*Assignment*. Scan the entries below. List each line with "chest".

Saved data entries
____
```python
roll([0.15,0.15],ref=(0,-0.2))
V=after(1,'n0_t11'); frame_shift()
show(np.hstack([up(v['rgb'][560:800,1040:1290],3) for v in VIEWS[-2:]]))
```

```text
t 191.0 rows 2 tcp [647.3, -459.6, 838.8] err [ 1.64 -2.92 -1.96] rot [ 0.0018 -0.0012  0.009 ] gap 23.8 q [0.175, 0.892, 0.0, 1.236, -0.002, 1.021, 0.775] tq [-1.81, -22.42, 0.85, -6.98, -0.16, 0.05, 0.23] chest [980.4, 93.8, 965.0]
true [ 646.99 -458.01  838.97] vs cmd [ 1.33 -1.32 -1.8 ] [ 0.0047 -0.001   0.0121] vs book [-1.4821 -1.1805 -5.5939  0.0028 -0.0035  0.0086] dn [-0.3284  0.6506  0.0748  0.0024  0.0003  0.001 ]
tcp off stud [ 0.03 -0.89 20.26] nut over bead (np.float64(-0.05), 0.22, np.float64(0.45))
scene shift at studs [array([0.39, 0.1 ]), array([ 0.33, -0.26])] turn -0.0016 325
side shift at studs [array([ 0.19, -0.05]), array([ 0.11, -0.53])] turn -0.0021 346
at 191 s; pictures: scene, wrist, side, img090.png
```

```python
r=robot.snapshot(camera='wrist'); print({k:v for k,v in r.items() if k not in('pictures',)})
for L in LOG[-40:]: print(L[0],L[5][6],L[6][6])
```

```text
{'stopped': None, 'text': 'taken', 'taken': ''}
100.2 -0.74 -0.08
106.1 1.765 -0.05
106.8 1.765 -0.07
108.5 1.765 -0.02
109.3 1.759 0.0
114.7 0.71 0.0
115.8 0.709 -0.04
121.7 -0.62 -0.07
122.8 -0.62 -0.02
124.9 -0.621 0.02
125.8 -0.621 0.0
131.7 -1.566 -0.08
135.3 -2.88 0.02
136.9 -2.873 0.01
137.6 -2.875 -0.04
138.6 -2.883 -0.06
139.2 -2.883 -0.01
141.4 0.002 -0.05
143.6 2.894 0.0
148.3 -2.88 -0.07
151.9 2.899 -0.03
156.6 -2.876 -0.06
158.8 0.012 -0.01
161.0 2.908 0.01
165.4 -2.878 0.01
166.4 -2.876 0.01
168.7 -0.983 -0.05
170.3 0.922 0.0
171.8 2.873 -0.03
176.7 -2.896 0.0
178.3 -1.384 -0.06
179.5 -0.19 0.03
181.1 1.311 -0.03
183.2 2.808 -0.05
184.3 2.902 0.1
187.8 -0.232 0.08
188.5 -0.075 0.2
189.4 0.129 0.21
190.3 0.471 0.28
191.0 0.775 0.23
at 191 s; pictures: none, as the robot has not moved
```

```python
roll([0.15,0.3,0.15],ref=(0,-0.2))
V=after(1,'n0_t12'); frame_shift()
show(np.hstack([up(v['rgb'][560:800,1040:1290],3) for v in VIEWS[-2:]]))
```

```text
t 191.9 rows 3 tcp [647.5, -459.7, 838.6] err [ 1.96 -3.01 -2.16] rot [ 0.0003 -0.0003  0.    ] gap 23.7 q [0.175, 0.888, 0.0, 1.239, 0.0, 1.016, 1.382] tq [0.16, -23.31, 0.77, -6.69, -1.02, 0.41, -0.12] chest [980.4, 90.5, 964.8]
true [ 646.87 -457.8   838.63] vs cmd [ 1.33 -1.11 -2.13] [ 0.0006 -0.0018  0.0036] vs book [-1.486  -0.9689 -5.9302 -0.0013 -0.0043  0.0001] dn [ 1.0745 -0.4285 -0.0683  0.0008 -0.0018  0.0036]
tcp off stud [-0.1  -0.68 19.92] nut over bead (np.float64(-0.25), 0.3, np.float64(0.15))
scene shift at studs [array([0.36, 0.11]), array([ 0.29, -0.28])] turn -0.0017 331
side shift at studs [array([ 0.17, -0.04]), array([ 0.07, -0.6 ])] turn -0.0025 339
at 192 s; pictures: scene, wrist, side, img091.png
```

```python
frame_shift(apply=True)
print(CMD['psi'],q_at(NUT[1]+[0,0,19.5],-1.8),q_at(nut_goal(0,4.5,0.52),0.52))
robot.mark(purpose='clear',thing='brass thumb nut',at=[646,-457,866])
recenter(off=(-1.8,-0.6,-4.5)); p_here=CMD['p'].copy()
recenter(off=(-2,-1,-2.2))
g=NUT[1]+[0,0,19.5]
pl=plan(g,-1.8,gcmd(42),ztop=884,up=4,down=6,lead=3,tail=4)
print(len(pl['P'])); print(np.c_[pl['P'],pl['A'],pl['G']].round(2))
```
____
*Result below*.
t 191.0 rows 2 tcp [647.3, -459.6, 838.8] err [ 1.64 -2.92 -1.96] rot [ 0.0018 -0.0012  0.009 ] gap 23.8 q [0.175, 0.892, 0.0, 1.236, -0.002, 1.021, 0.775] tq [-1.81, -22.42, 0.85, -6.98, -0.16, 0.05, 0.23] chest [980.4, 93.8, 965.0]
t 191.9 rows 3 tcp [647.5, -459.7, 838.6] err [ 1.96 -3.01 -2.16] rot [ 0.0003 -0.0003  0.    ] gap 23.7 q [0.175, 0.888, 0.0, 1.239, 0.0, 1.016, 1.382] tq [0.16, -23.31, 0.77, -6.69, -1.02, 0.41, -0.12] chest [980.4, 90.5, 964.8]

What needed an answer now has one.